As we have been reminded so often in recent years, cataclysmic, unexpected, unthinkable events can change everything—Whether it’s the pandemic, insurrection, the reality of global warning that has been predicted and denied for so many years and now confronts us headon. But often those cataclysmic events, even when greeted with the response that “nothing will be the same after this” can lead to denial or escapism. We want things to return to the way they were, we want to pick up our lives right where they were left in abeyance. We want to reinterpret those events, downplay them. We want, like the Israelites responding to Moses’ shining face, to hide it behind a veil, to find ways to ignore or forget it. We want not to be reminded of the horrors, the awesome power, the way such an event changes us and everything around us.

That may be why the disciples told no one anything about what they had seen. They couldn’t understand it, they couldn’t find words to describe it, or their response to it. But they remembered.

Luke’s version of this story offers an additional insight into its meaning for the gospel as a whole and for us. Luke is the only one of the gospels to mention what Jesus, Moses, and Elijah talked about while they were together. We’re told: “they were speaking of his departure”—the word used here for departure is Exodus. It’s another allusion back to Hebrew Scripture but it also points to the deeper theme of Exodus—liberation. 

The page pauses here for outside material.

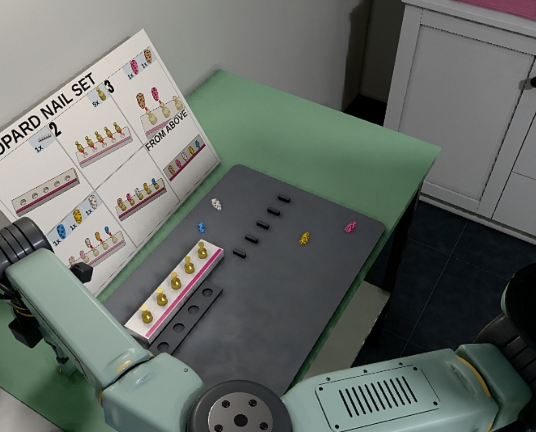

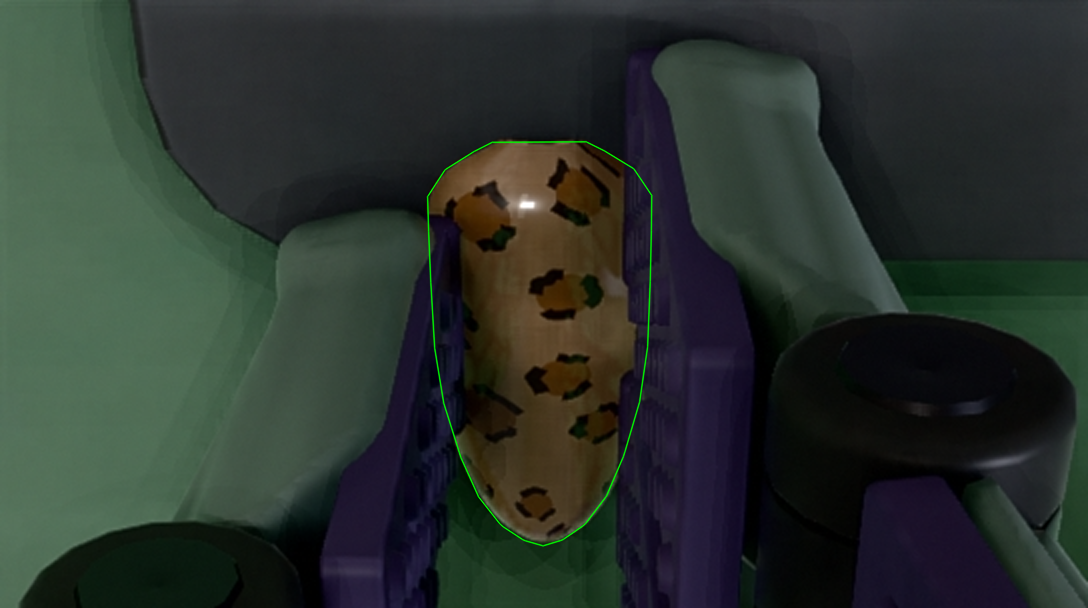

When they come down from the mountain, Jesus and his disciples will make their way to Jerusalem, to the cross and resurrection. It is a journey, an exodus, of liberation. It is a journey he invites us to join him as his followers and disciples. It is a journey into an uncertain future and into a challenging world. The disciples who experienced Jesus’ transfiguration had that experience to strengthen them, to give them courage and hope along the way. But the other disciples, the ones who didn’t go up the mountain with Jesus, had no such certainty. They accompanied Jesus nonetheless.

 Some of us may, like Peter, James, and John, have had spectacular experiences of spiritual enlightenment or clarity. We may have seen Jesus. But many of the rest of us may never had such high moments. We have no memories of such certainty to fall back on; and some of us, who have had such experiences, may no longer feel their power.

 Even so, Jesus calls us to walk with him on this journey of liberation, this exodus from the world we have inhabited, a world dominated by violence and evil, symbolized by the horror of the atomic bomb;  to a new world, the world of God’s reign, where God’s beauty and glory are made manifest in events like the Transfiguration; a world in which justice, peace, and love prevail. May our journeys liberate us from the bondage of the past, and free us to be the people God calls us to be.